Microsoft experimenteert met datacenter onder water
De kans bestaat dat de cloud van de toekomst in het water zit. Met een nieuw experiment wil Microsoft serverracks negen meter onder de zeespiegel bewaren.
De succesvolle test die het bedrijf de afgelopen maanden uitvoerde moest bepalen of het zinvol is om een datacenter onder de zeespiegel te bouwen. Daarbij werd één serverrack gevuld met stikstof en verbonden met het internet in het water gezet op een diepte van 30 feed (ongeveer 9 meter) gedurende honderd dagen.
Dat blijkt nu te werken, wat de deur openzet voor verder onderzoek. Zo moet het de bedoeling zijn om servers vijf jaar lang onder water te houden, waarbij de capsules twintig jaar moeten meegaan.

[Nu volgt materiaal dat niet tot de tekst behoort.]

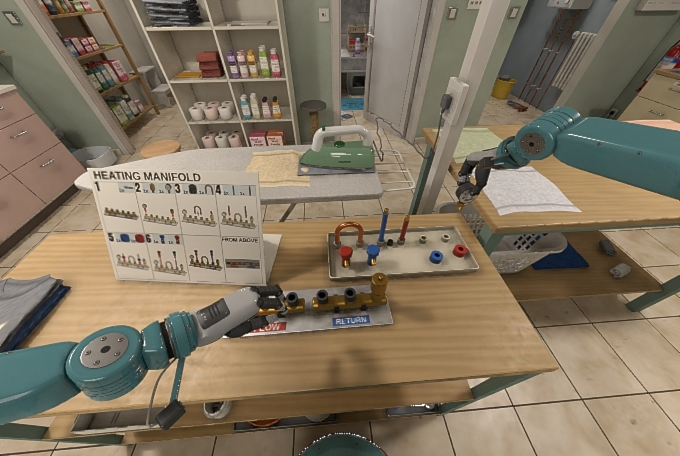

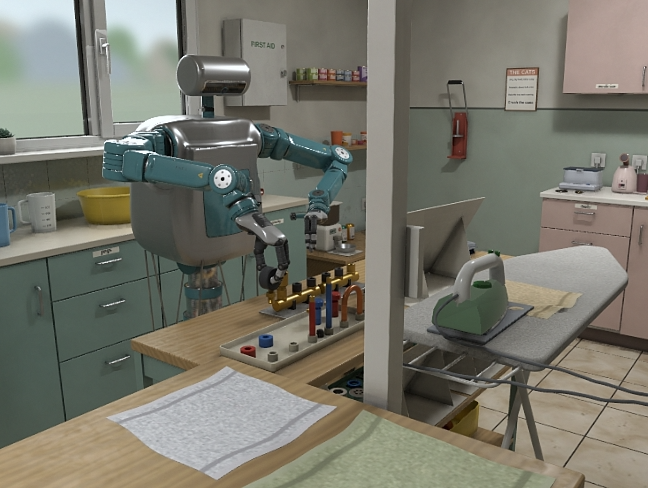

De redenering achter Project Natic, zoals het experiment heet, is dat de helft van de wereldbevolking nabij een kustlijn woont, wat een datacenter voor de kust interessant kan maken ten opzichte van gigantische datacentra die hun afstand vooral goedmaken met snelle internetverbindingen. Ook zou zo’n onderwater datacenter in 90 dagen operationeel kunnen zijn wat het interessant maakt voor tijdelijke evenementen.
Koeling, of beter gezegd de energie die nodig is om een datacenter te koelen, bepaalt doorgaans hoe duur en efficiënt een datacenter is. Mede daarom wordt bij de bouw vaak gedacht aan Noordelijke gebieden zoals Zweden. Dit datacenter gebruikt geen water voor zijn koeling, maar omdat de capsule onder water ligt, heeft dit wel een impact op de temperaturen wat voor een lager stroomverbruik kan zorgen dan in klassieke datacentra.